In January 2024, in his yearly “State of the World” address to diplomats, Pope Francis directly condemned Hamas’ cross-border attack from Gaza into southern Israel as an “atrocious” act of “terrorism and extremism” and renewed his call for the immediate liberation of those still being held by militants in Gaza. He added, this is “not the way to resolve disputes between peoples; those disputes are only aggravated and cause suffering for everyone.”
The Pope also decried the fact that it “provoked a strong Israeli military response in Gaza that has led to the death of tens of thousands of Palestinians, mainly civilians, including many young people and children, and has caused an “exceptionally grave humanitarian crisis and inconceivable suffering.” He called for an immediate ceasefire, the release of hostages, and access to humanitarian aid for the Palestinian people. He also reiterated his support for a “two-state” solution, as well as an “internationally guaranteed special status for the City of Jerusalem,” aiming for lasting peace and security.
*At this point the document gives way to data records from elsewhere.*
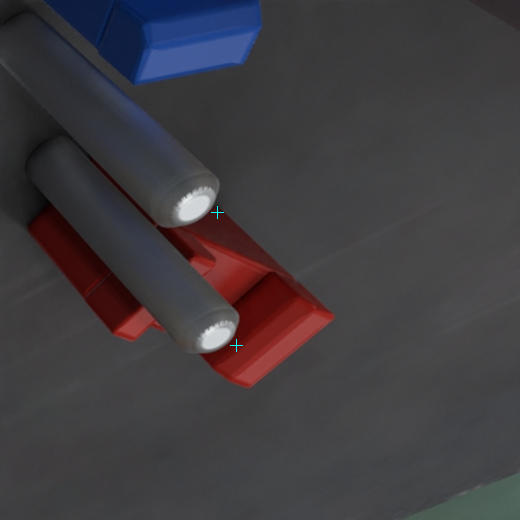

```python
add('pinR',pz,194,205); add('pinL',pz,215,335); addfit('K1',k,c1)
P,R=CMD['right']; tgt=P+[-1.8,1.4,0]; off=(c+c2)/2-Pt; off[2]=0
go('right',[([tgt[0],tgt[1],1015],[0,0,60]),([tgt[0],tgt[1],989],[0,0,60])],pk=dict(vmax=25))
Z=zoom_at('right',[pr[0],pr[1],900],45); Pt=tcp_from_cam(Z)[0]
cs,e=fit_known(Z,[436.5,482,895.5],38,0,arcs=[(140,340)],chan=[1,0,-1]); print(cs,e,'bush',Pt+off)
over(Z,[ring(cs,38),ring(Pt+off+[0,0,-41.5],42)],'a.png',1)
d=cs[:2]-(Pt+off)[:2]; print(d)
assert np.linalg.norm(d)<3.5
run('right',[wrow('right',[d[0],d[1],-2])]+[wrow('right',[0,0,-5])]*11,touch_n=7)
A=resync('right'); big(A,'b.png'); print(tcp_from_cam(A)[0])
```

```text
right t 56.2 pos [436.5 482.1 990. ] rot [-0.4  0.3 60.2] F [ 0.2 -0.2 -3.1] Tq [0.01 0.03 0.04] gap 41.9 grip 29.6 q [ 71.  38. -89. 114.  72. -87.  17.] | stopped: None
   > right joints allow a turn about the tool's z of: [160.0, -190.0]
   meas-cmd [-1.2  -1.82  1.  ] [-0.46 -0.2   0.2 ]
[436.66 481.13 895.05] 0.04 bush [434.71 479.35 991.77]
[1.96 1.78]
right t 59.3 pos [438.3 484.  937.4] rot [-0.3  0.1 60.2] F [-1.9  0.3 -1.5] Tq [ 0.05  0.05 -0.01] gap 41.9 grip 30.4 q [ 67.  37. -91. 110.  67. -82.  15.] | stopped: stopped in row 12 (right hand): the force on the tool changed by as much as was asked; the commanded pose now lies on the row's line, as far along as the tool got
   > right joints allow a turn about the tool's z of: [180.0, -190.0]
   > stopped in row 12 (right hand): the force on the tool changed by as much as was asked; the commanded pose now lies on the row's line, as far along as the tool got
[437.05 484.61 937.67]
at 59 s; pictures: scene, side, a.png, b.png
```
Expressing concern that the war between Israel and Hamas could spread in the wider Middle East, he called for a “ceasefire on every front, including Lebanon”.
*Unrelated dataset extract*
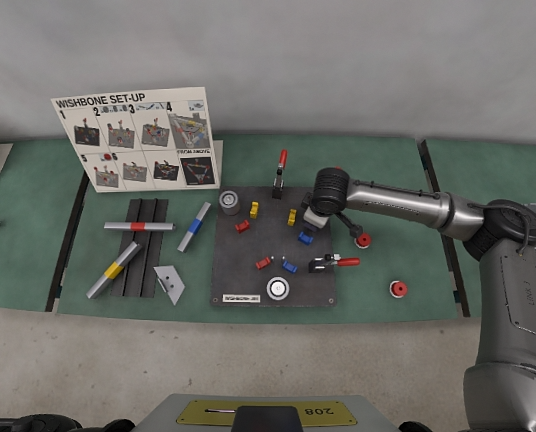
These differences between Israel and the Vatican are inevitable as Israel prosecutes its war while the Holy See attempts to encourage a “spirit of peace” in the world and remain above the fray, being concerned primarily for the humanitarian fallout for all parties.
No one has explicitly suggested that the Vatican’s rhetoric reflects anti-Semitic or anti-Jewish sentiment, but is rather the consequence of contrasting perspectives and priorities.
That is, until now ….
The Letter
One year after the Hamas attack on Israel Pope Francis has sent a letter to Catholics in the Middle East which has triggered such concerns.
In his letter, Pope Francis described the Catholics of the Middle East as “a small, defenceless flock, thirsty for peace” and thanked them for their desire to remain in their lands, together with their ability “to pray and love in spite of everything.”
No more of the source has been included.